Neste contexto, Macron decidiu jogar aquela que poderá ser a sua última grande cartada. Na sequência do resultado humilhante das eleições Europeias, Macron escolheu a espada ao dissolver a Assembleia Nacional e convocar eleições legislativas antecipadas, num gesto que deixou a Europa perplexa. Na V República Francesa só houve três eleições legislativas antecipadas e todas terminaram em períodos de coabitação. Naturalmente que, no contexto actual, se a RN ganhar as eleições, a coabitação revestir-se-á de maior complexidade na medida em que seria a primeira vez desde o fim da Guerra que a extrema-direita conseguiria ocupar o executivo. O gesto de Macron é de tal maneira inusitado que vai contra o espírito da Constituição. Na última reforma Constitucional, que diminuiu o mandato presidencial de sete para cinco anos, os legisladores Franceses aproveitaram para mudar o calendário das legislativas, marcando-as imediatamente a seguir às eleições presidenciais. O objectivo era simples: diminuir a probabilidade de coabitação, aproveitando o momentum eleitoral do presidente recém-eleito. Ao marcar eleições a meio de um ciclo presidencial, Macron aumentou em muito a probabilidade de a oposição conseguir utilizar as eleições legislativas como um voto de protesto contra a sua presidência.

Apesar de ninguém ter a certeza do que vai na cabeça de Macron para esta decisão – nos jornais internacionais diz-se que o próprio primeiro-ministro em funções não foi antecipadamente informado da decisão – há cenário que aparenta ter orientado a decisão do presidente Francês: a teoria da vacina. No sistema político Francês, enquanto Macron for presidente, os danos que o partido de Le Pen pode provocar são, apesar de tudo, relativamente restritos. Existirão dois potenciais cenários no actual contexto Francês.

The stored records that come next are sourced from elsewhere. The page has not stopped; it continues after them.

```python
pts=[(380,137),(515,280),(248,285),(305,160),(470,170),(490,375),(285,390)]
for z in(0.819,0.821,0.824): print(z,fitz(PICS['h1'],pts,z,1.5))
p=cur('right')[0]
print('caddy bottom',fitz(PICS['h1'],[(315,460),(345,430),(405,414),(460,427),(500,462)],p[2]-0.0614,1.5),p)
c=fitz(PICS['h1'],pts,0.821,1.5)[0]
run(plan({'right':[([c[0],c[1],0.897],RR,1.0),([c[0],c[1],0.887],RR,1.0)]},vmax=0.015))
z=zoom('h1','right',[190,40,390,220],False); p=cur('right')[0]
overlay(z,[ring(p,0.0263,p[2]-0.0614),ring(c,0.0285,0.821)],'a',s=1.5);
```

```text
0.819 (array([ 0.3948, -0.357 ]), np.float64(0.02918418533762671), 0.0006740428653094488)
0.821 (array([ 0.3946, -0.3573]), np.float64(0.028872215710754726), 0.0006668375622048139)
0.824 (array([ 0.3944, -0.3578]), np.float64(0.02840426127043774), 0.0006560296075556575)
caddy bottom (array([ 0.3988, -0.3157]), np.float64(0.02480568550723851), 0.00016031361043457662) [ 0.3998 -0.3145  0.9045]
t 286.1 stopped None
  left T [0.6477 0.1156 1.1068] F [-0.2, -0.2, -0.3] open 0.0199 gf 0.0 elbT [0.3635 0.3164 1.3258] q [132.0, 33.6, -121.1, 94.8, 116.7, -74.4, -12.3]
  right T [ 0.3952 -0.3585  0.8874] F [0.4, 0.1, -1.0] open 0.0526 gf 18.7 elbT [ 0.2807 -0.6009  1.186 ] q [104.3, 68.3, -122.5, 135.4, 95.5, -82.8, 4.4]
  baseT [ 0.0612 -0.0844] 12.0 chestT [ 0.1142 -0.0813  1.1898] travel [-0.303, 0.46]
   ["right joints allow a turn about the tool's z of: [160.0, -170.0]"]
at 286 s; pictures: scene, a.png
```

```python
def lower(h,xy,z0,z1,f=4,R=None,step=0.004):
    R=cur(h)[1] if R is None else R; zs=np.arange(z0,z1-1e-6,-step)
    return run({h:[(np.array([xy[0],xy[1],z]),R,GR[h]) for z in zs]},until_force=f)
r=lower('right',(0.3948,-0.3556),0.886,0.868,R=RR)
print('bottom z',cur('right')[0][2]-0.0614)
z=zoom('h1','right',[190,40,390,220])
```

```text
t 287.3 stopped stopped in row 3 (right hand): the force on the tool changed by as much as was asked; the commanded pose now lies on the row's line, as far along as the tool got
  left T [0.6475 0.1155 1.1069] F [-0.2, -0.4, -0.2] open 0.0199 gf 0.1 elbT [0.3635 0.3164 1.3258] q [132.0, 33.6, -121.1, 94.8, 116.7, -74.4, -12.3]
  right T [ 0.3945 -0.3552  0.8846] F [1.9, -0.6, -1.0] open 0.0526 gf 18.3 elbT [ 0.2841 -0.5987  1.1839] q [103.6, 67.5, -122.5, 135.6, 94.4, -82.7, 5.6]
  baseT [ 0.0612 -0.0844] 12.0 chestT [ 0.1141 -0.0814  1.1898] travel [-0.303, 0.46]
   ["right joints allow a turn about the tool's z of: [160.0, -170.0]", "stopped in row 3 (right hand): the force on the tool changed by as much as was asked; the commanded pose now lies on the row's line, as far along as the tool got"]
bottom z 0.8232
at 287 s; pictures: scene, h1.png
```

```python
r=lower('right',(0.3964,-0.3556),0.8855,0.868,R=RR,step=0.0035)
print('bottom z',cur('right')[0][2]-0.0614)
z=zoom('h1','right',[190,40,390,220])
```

Em primeiro, a expectativa de Macron será que estes três anos de RN à frente do executivo mostrem, por um lado, a incapacidade do partido em governar, e, por outro lado, exponham a ausência de soluções reais para o país. No fundo, ao cooptar a RN para o centro do sistema político, Macron espera diminuir a capacidade do partido em bramir o velho adágio populista do nós contra eles. Se for bem sucedido, as hipóteses de Le Pen ganhar o Eliseu em 2027 sairão diminuídas. Em segundo lugar, estas eleições legislativas poderão servir como uma espécie de primeira volta das presidenciais. Assim, estas eleições poderão servir para fomentar alianças eleitorais à esquerda para que, em 2027, aparecerá um candidato eleitoral forte naquela área política que consiga polarizar o voto popular com Marine Le Pen.

A confirmarem-se as previsões, as eleições legislativas em França serão um momento simbolicamente muito importante para a Europa. Pela primeira vez desde a sua fundação a União Europeia terá um partido de extrema-direita no poder num dos países do eixo Franco-Alemão. Apesar da extrema-direita e da direita radical estarem já no governo em variadíssimos países, é evidentemente diferente que ocupem um cargo de tanta importância em França ou na Alemanha. No entanto, como os últimos anos provaram à saciedade, três anos é uma eternidade e muita coisa pode acontecer entretanto. Nada está escrito na pedra. Em última análise, numa democracia representativa, o povo tem a capacidade de escolher quem quer a comandar os seus destinos.